Il ragionamento è anche convincente: più di quello economicistico, e infatti perdente in Occidente, prospettato da Lenin, e già richiamato per spiegare la mancata guerra nel '14-18 e la mancata rivoluzione nel dopoguerra in Europa occidentale. E tuttavia è un ragionamento pervaso da una tale idea della potenza universale della democrazia borghese, sul terreno sociale e istituzionale, da convertirsi in una sorta di dimostrazione della sua invincibilità. Tale invincibilità condanna il nemico del compromesso permanente, che vige a livello sindacale e parlamentare, alla ricerca di un terreno che stia al di là di tutto ciò: terreno che almeno in tempi in cui non sia all'ordine del giorno uno scontro armato spontaneo tra le classi, si risolve in un isolamento catacombale che può interessare il settario e l'utopista per elezione, ma che certamente non può interessare i rappresentanti veri di qualsivoglia grande classe sociale. Questi anzi, possono persino trarre dal ragionamento di Bordiga conclusioni riformistiche, prendendo atto del carattere storicamente determinato della logica del compromesso sociale. In tal caso, tuttavia, debbono pure interiorizzare le ragioni che condussero le socialdemocrazie a optare per le grandi guerre e a non fare le rivoluzioni.. Debbono cioè comprendere le ragioni del «social-patriottismo», anche se non accettarle necessariamente.

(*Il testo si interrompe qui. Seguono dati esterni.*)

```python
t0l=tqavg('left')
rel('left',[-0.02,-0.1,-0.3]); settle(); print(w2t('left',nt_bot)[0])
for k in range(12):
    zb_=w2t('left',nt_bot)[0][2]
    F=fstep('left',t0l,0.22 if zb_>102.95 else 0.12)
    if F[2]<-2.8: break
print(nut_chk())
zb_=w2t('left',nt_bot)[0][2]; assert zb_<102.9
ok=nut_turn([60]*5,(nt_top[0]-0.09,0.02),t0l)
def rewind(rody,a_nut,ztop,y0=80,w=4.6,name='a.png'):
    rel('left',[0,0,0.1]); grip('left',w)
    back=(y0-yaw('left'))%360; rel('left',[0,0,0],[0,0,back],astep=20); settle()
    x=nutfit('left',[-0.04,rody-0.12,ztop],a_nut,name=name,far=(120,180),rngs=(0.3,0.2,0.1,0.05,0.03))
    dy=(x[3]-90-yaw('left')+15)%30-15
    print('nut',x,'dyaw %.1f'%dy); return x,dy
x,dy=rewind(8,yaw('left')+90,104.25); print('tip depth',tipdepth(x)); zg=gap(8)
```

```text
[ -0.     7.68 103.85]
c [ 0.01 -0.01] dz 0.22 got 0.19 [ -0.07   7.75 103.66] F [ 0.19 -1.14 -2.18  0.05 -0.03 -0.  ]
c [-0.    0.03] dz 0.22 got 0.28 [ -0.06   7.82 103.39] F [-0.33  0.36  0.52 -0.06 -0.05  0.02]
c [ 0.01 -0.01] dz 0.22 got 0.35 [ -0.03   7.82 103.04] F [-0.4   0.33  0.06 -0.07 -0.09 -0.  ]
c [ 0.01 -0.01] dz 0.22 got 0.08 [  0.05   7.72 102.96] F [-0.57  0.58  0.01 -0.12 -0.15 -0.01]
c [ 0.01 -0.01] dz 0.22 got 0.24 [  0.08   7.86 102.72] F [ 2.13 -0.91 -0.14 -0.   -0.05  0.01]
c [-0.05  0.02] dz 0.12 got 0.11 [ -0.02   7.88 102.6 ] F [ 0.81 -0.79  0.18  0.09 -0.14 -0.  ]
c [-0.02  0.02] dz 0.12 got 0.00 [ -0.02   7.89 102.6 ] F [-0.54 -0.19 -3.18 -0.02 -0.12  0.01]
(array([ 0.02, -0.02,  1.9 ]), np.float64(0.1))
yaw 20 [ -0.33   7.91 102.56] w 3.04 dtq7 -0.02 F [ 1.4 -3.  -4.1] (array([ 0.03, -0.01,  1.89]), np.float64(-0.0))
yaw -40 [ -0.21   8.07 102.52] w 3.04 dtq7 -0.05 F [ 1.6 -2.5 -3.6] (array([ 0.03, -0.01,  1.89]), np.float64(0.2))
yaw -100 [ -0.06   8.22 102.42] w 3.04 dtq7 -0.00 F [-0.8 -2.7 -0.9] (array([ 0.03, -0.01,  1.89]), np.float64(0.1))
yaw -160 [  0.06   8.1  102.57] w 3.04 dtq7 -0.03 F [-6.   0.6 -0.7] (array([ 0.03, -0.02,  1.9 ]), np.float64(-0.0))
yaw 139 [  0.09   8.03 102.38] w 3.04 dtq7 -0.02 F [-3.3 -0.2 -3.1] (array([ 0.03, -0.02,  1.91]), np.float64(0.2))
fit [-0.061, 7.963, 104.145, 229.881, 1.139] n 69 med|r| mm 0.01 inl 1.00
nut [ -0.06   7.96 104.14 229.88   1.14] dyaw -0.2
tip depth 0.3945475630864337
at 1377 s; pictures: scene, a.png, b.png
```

In un modo o nell'altro pare insomma che si ponga, a Occidente, un'alternativa secca tra settarismo e logica del compromesso sociale-politico, per tutte le classi, partiti e movimenti in lotta. La prima logica - quella del settarismo - testimonia per le rivoluzioni, ma non le prepara e non le guida; la seconda logica - riformista - volendolo o non volendolo le esclude.

Il carattere antinomico della scelta per il riformismo o per la rivoluzione è ben compreso e spiegato da Bordiga. Quello che egli non riesce a dimostrare è l'efficacia storica dell'essere settari. Poiché detesta democrazia «borghese», compromesso sociale, socialdemocrazia e riformismo non meno di quanto deplori capitalismo detto di Stato, burocratismo, stalinismo e comunismo coevo, e persino fascismo (anzi di più), Bordiga è costretto a scegliere una tragica solitudine politica ed esistenziale per la quale la storia, anche successiva, non ha avuto nessuna pietà.

 

 

Questo scritto è tratto da:

"La rappresentanza politica in Europa tra le due guerre" (a cura di Carlo Carini), Centro Editoriale Toscano, 1995, pp 307 - 326.